Thanks, Johannes, for your response. Yes, I’m using version 4.4.3. I’ve now applied the bugfix in stochastic_solvers.m. This changes the results, but not in the respect I was focusing on: the start level of the state variable.

Your example “Hansen_exo_det_forecast.mod” was helpful, indeed. Quite a difference with the Juillard example I started with; and it solves the issue with the starting level of the state variable. I’m still curious how to handle a permanent parameter change. (In your example the parameter change was temporary.) In the attached model (example_Pfeifer_03.mod) I’ve introduced a permanent anticipated shock to productivity (productivity increases by 1 percent in period 8 and remains at this level). Would you code it in the same way? Do I see it correctly that the final steady state (at productivity level exp(0.01)) does not play a role in solution and forecast?

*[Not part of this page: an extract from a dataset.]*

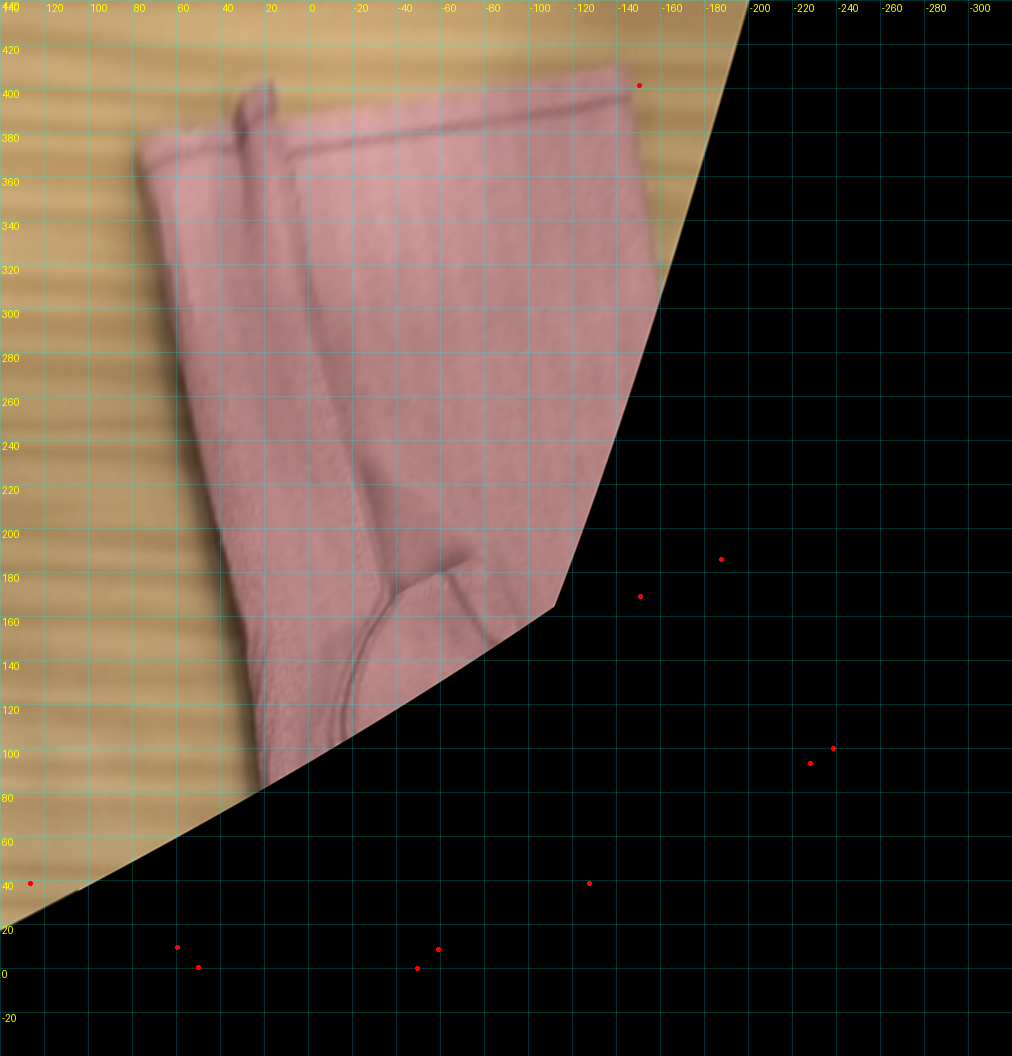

Is there a detailed documentation of what “forecast” precisely does in a case with an exogenous parameter change?
example_Pfeifer_03.mod (3.03 KB)

Using a one-time shock to a unit root variable is one way to achieve a permanent shock. In a stochastic context, Dynare approximates the decision rules around the initial steady state. Therefore, the “terminal steady state” does not play a role (keep in mind that there is an approximation error involved).

What my mod-file initially showed is that a news shock and a deterministic exogenous shock are equivalent at first order. What you need to ask yourself is which question you want to answer.

What forecast does it simply iterating the state-space solution of the model forward from the historical values for a given sequence of shocks that you provide.